La scultura vive della relazione tra sé e lo spazio esterno o tra sé e gli spazi interni, che il fruitore ricompone e reinventa per le duplicità e molteplicità dei possibili percorsi interpretativi.
Mai totale chiarezza ma fascinoso mistero, mai singolarità, ma totale molteplicità fatta di un linguaggio naturalistico, il gusto del mistero che è sempre stato il tratto caratteristico del Gotico e del Rinascimento. Le porzioni di figura o dei particolari sui totali che hanno il sapore della sezione aurea, dei punti di vista prospettici, dei canoni armonici architettonici ad ispirare soggetti e insiemi. Inglesi imposta le strutture scultoree secondo linee portanti, nuclei espressivi nella dicotomia dialettica tra particolare e totale, senza mai perdere di vista l’occhio del fruitore, dello spettatore di un complesso scultoreo-teatrale.

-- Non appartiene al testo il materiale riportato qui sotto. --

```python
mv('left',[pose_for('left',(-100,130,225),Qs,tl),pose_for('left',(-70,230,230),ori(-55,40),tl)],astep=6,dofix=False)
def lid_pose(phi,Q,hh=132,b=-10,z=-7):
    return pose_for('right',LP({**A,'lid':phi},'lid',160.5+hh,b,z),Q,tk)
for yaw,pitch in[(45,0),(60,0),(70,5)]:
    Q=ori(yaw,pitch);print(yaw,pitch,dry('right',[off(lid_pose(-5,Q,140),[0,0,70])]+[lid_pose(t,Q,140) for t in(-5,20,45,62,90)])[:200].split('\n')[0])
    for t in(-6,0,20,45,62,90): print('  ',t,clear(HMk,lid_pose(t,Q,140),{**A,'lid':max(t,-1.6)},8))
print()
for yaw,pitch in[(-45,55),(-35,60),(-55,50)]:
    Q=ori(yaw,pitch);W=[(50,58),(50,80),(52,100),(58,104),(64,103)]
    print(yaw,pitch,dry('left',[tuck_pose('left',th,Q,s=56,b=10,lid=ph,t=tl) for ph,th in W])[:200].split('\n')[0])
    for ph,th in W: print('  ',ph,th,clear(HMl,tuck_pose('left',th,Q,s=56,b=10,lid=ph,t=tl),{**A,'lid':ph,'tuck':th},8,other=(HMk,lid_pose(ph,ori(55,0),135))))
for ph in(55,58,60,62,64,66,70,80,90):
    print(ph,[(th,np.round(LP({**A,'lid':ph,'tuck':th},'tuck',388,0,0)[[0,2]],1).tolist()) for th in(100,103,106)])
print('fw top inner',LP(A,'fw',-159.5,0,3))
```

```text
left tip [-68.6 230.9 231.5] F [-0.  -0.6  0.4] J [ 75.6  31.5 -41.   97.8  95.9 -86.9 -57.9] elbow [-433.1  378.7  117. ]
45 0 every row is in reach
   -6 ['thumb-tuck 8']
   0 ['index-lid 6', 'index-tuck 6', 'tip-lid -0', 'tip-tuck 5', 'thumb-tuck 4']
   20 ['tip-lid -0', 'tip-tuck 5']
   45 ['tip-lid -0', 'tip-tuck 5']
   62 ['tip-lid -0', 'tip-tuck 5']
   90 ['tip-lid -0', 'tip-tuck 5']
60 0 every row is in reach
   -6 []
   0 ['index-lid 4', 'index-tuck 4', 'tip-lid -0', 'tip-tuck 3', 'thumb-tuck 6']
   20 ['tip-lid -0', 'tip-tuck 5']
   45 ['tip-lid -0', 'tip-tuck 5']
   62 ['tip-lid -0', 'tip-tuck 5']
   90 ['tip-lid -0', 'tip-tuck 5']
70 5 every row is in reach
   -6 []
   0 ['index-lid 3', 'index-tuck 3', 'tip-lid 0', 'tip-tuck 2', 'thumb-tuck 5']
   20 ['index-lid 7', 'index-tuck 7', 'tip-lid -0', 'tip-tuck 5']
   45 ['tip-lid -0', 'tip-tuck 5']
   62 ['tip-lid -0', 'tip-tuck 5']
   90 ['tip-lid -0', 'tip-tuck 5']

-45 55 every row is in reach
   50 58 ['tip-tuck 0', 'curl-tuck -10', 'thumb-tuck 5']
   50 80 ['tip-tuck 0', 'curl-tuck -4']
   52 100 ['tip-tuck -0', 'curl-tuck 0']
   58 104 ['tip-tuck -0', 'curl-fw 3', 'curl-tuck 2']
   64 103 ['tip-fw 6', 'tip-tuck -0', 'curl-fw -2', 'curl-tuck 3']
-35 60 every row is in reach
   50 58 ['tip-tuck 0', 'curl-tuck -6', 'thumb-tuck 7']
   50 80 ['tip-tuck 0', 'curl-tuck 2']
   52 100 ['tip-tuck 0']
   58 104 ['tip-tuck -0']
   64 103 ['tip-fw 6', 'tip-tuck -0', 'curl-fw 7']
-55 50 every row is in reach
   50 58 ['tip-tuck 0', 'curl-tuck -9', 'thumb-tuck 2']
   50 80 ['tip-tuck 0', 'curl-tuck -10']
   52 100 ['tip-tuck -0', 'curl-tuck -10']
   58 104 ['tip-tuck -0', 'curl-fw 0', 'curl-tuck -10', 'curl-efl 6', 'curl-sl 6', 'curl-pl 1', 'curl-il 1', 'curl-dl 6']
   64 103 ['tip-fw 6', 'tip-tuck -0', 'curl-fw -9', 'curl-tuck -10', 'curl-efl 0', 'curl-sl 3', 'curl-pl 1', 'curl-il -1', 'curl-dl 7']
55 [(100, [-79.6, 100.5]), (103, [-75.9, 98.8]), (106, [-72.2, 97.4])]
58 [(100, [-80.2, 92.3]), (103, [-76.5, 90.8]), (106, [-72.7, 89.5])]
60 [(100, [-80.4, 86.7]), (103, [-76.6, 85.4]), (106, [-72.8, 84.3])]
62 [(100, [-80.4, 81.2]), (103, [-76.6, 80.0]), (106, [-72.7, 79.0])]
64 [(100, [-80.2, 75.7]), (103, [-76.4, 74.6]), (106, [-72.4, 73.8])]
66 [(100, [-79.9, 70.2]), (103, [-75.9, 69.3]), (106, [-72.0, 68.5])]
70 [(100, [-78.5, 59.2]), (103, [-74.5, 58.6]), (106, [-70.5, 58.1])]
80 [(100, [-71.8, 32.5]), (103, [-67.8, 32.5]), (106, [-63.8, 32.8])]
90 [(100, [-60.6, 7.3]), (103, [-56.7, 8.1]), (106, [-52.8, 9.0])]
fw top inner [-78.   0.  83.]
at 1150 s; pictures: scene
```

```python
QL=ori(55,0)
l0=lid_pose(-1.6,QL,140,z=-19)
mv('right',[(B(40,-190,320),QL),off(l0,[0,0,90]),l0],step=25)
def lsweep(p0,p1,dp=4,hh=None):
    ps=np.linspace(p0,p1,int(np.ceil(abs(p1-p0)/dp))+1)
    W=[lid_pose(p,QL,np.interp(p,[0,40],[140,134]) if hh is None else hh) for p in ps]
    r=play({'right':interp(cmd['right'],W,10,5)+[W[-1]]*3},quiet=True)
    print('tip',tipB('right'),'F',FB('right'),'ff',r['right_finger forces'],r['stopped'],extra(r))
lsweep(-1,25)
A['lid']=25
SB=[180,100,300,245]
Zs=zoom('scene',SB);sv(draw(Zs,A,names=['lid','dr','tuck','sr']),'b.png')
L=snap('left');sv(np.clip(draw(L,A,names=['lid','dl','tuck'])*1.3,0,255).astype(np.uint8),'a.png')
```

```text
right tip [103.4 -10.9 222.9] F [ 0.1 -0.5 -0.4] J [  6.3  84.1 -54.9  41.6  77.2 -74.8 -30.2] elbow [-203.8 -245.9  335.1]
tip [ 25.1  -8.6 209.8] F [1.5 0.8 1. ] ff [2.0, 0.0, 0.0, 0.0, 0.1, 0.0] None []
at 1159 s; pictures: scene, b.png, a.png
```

Inglesi conserva tutti i tratti di cui parliamo, presenti anche in Tammaro e uno fra tutti l’architettura metafisica del gesto – Largo gesto il titolo che è più presente nelle sue opere, attesa, presagio – senza privarlo della dinamica e del movimento, anzi esaltandolo come sforzo assoluto della tensione umana alla verità. Esplicitato, vuoi come braccio teso che esce dall’arco delle spalle verso lo spazio libero o verso una parete o una finestra o una porta o nella flessione delle ginocchia, una specie di raccoglimento afro in cui la persona assorbe energia dalla madre terra per poi forse esploderla nell’attimo successivo in un salto. Oppure come una tensione implicita perché interna ad una forma, in essa trattenuta come evidente denuncia di privazione della libertà, della libertà del gesto equiparato all’espressività, alla vita. In questo caso il gesto si coglie solo come deformazione della superficie che rappresenta il confine del volume di prigionia, ed è implicito scoppio dinamico trattenuto e violato.
Alberto Inglesi parla con le sue sculture, altrimenti è schivo, laconico e chi vuole il suo vero volto lo deve ricercare nelle sue opere, sapendo ricercare nei tratti delle sue Donne si può trovare l’uomo con le sue squisite sensibilità, la sua passione per la verità, la sua purezza, la sua fierezza.
Inglesi da vero artista maledetto non conosce compromessi, non indugia, agisce a piena carica e forza, non ama il politically correct.
Non sarà mai troppo il ringraziamento che a lui è dovuto, per il suo coraggio di mettere a nudo quanto siamo, quanto non siamo e i nostri disagi, le nostre paure, per darci modo di riflettere.
Prendiamo coscienza perché, di fronte a noi, l’opera d’Inglesi ci spinge a godere di un linguaggio artistico che evoca nelle tematiche e nelle nobiltà dei gesti il classico ma conduce forma e luci verso un linguaggio innovativo. Nella sua globalità una Nuova Figura, ma nei particolari capace di spingersi all’Informale, con lo spirito della Innovazione Culturale.
Inglesi ci porta al senso primo della vita, alla sua Arché, al perché ontologico, senza nascondersi dietro a maschere di apparenza.
Il suo è un richiamarci alla profondità dei valori primi, privi di demagogia.